Around 80% of HSP patients will have swollen and sore joints. The typical joints involved are the larger weight bearing ones such as the knees and ankles. They are usually swollen and sore, but they are typically not red or warm to touch. The elbows and wrists may become involved but this is less likely.

Gastrointestinal (GI) symptoms occur in around 60% of patients with HSP. These may include a colicky or crampy pain, nausea and/or vomiting. This is due to the deposition of the antibodies in the small blood vessels of the intestine itself. The pain is usually intermittent and may be severe at times. One major complication is that the swollen wall of the intestine may act as a leading point whereby the intestines may “telescope” on itself causing an obstruction known as intussusception. This can cause bloody stools and is a medical emergency, and must be dealt with urgently.

The kidney is involved in 20%-50% of patients with HSP. This is also due to the deposition of antibodies in the wall of the tiny blood vessels of the kidney. It may lead to the spillage of blood and/or protein in the urine. Usually it is detected by a urinalysis, because even if there is blood, it may not be detected by the naked eye. The kidney involvement, should it occur, may not show up for weeks--long after the rash and joints have cleared up. This must be followed closely for at least two months.

HSP primarily affects children. Over 90% of cases are in youngsters under ten years of age. It affects boys more than girls, and is more common in Caucasian and Asian people than in Hispanics or African-Americans.

The history of illnesses is fascinating and HSP is no exception. Schoenlein was a German physician who lived in the early 1800’s. In 1837 he described a group of children who had a rash of the legs, and joint swelling and pain. His protete and student, Dr. Henoch, described a group of children with intestinal complaints and kidney involvement years later. After some time the medical community recognized that they were describing the same illness, and so it became identified as HSP. What is fascinating is that in 1801, a physician named Heberden wrote of a five-year-old child that had “bloody points” on his legs, abdominal pain, blood in his stools and urine, and painful edema of the joints. Sound familiar?

HSP is a self-resolving illness and the treatment is mainly supportive. Non-steroidal anti-inflammatory drugs help with the joint pain; most children will limit their activity accordingly and will rest as needed. If there is significant abdominal pain, a short course of steroids should be considered to minimize the risk for intussusception. Most cases resolve without incidence over a few weeks. The only caveat is that the kidney involvement may not show up for weeks after the rest of the symptoms have cleared up. So the urines should be checked up for two months.

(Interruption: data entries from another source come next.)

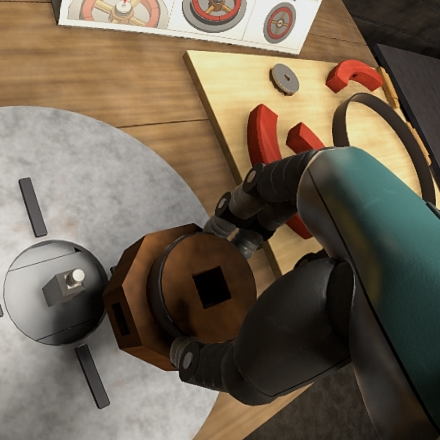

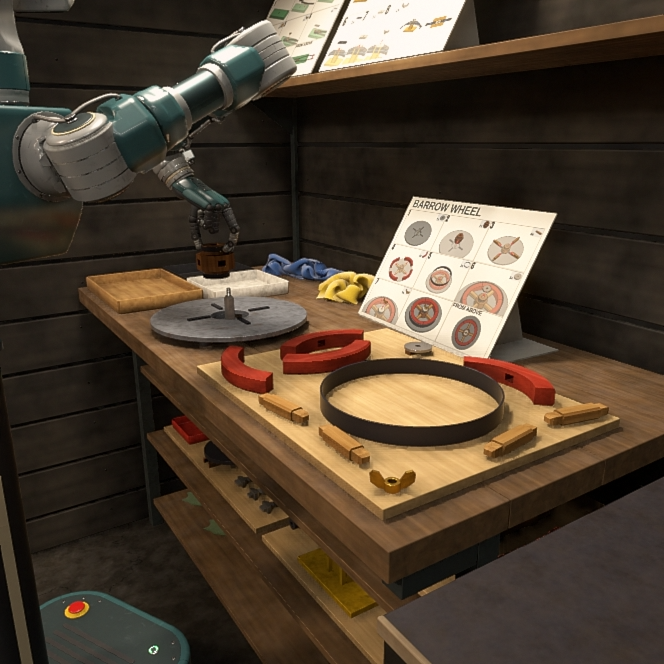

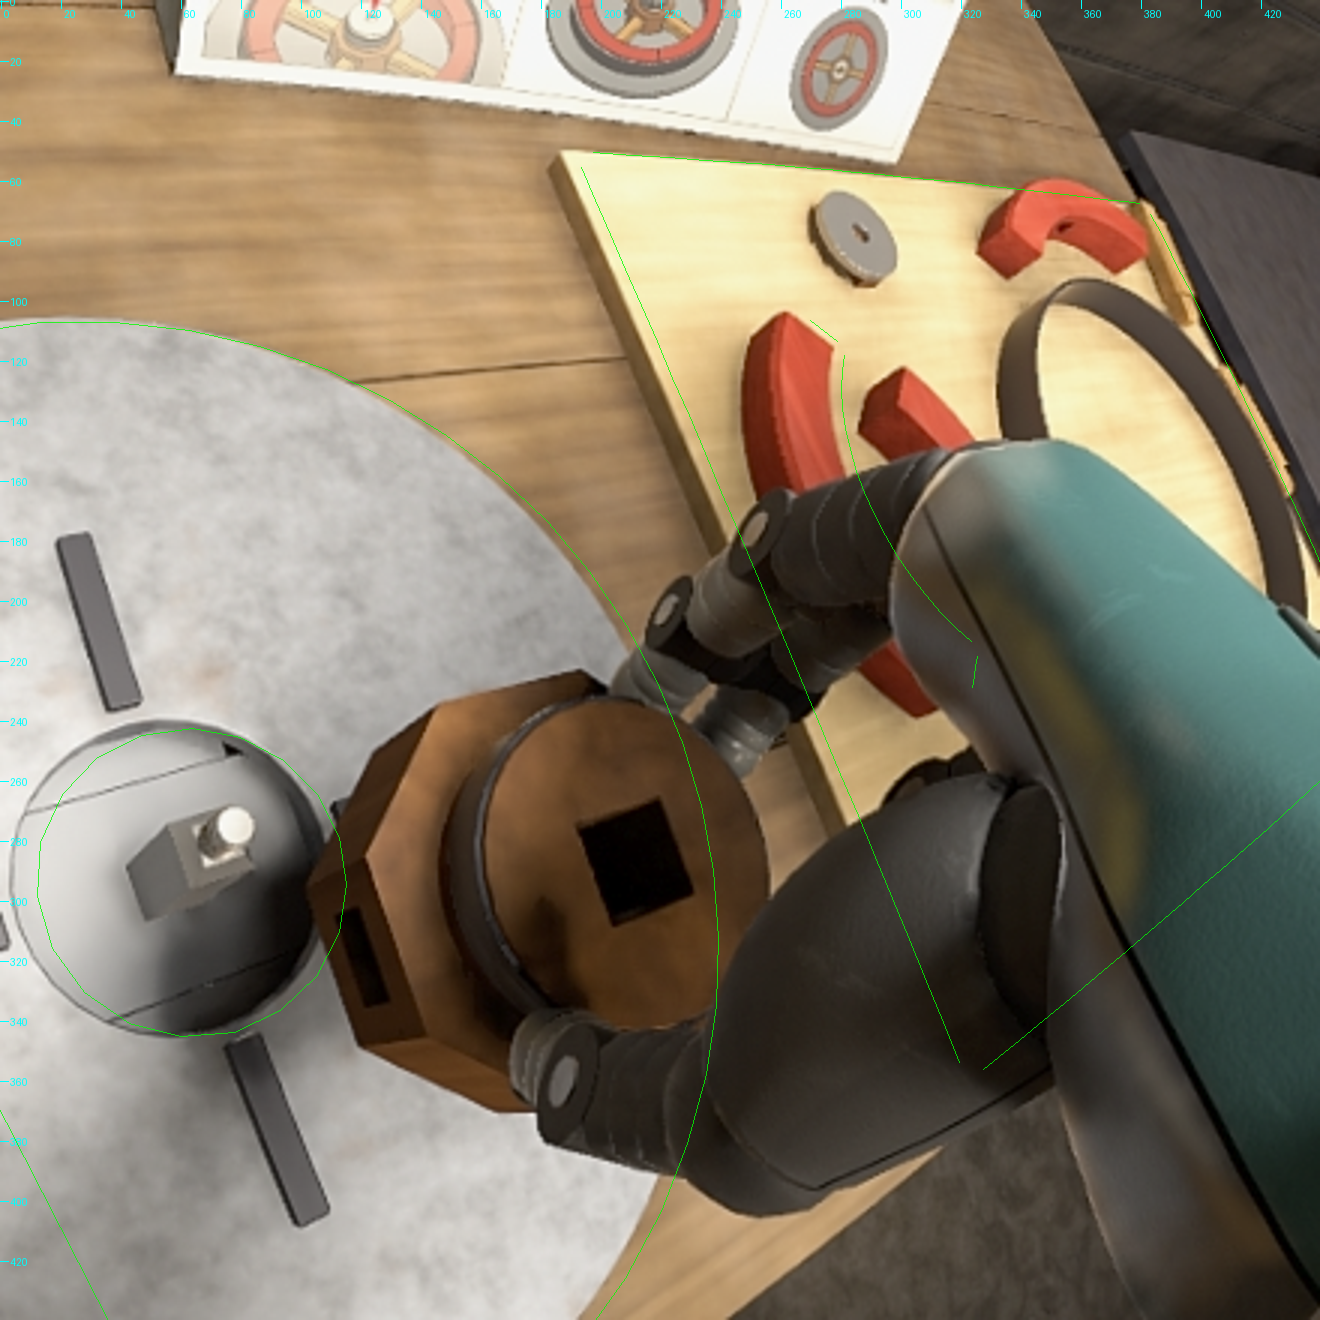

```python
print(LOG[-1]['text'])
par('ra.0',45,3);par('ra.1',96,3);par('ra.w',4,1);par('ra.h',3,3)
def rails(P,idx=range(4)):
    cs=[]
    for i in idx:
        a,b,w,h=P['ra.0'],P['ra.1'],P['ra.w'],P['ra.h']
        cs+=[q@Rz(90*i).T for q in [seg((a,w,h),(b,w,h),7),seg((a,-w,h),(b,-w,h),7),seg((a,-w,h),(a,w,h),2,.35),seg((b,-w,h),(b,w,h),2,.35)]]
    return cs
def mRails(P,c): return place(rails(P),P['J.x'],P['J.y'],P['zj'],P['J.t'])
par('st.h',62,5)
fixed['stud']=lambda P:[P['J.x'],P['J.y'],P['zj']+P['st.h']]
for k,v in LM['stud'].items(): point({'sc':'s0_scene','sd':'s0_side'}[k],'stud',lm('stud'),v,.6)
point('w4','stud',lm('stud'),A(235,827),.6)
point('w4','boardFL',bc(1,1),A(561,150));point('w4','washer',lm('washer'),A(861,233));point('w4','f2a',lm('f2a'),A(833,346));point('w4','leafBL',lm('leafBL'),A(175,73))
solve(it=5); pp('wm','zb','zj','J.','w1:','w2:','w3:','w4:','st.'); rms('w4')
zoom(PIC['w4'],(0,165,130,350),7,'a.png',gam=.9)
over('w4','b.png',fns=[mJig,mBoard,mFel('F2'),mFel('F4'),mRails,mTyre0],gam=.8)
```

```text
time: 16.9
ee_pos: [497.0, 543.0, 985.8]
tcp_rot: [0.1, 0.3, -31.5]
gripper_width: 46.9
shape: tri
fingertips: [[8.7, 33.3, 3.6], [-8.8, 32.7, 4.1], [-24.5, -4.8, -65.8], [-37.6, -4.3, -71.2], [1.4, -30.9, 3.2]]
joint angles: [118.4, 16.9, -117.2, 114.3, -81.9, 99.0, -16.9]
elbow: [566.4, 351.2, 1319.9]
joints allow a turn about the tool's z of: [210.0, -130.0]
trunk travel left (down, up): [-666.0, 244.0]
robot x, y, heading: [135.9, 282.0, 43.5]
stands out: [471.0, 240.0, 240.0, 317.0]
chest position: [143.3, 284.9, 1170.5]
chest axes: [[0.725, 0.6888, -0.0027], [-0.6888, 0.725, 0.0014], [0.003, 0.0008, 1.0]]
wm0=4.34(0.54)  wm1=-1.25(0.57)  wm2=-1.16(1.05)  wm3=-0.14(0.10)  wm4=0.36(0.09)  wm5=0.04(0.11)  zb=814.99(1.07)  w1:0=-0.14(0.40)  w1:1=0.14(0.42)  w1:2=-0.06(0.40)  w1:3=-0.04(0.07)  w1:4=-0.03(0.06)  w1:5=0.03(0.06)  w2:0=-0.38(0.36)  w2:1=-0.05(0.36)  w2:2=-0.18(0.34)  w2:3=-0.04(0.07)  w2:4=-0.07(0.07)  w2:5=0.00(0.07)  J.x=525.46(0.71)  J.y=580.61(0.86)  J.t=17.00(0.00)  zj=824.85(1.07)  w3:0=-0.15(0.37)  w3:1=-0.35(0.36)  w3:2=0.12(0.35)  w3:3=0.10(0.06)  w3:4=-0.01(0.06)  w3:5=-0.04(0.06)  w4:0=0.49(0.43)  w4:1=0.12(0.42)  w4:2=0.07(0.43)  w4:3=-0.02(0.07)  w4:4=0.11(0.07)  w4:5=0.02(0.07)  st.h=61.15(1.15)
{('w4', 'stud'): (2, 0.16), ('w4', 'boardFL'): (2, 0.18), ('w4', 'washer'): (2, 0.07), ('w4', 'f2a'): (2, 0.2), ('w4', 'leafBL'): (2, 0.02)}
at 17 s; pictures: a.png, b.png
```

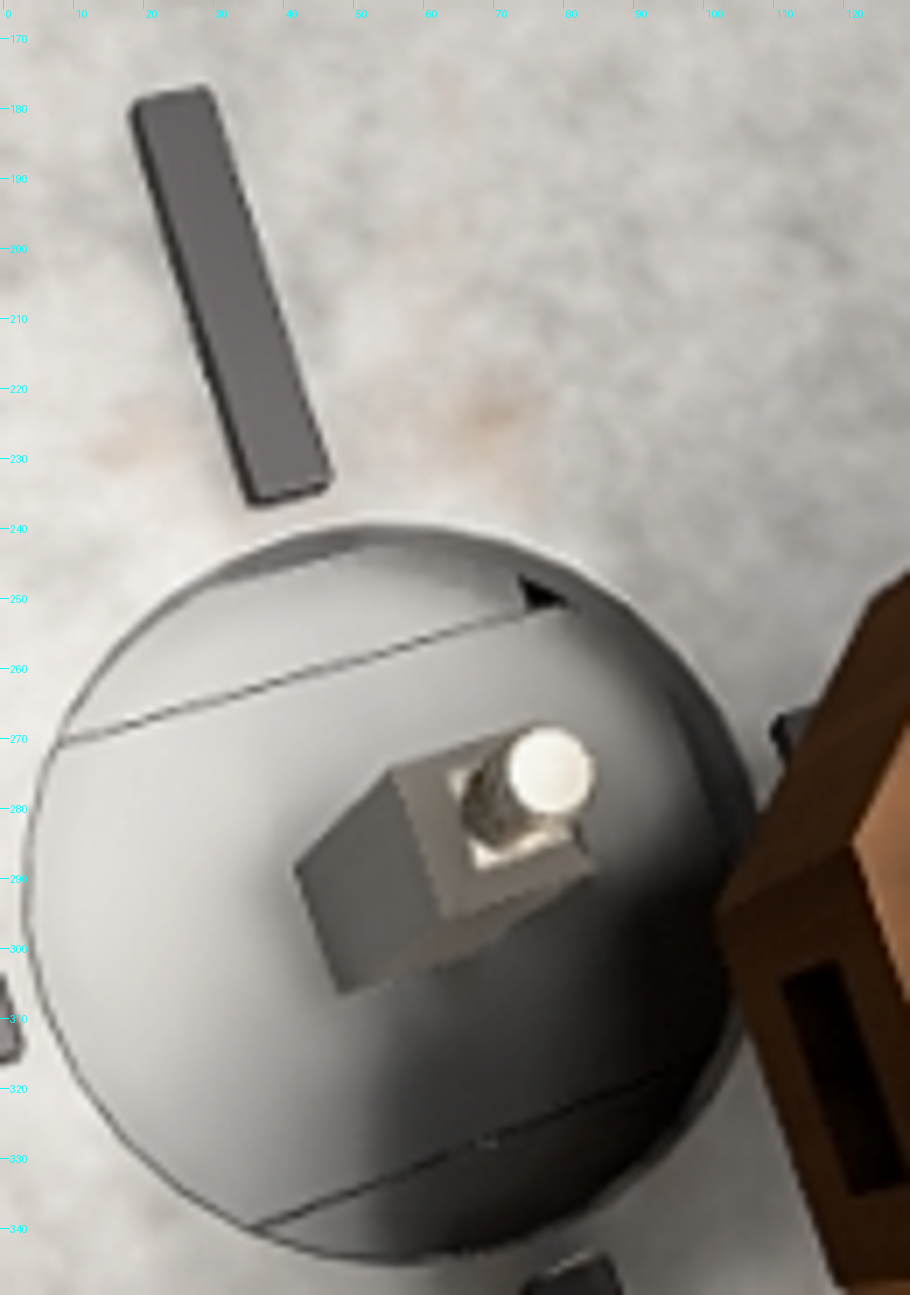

John had an uneventful recovery of his HSP. Within two weeks the rash had subsided. He had rare abdominal complaints and was eating like a champ. The joints were 100% back to normal as was his activity. I checked his urine weekly. After the third week he had some blood and protein in his urine sample. This persisted for three weeks and went from 1+-to-trace-to negative. It has been negative since and we are six weeks out from his initial symptoms.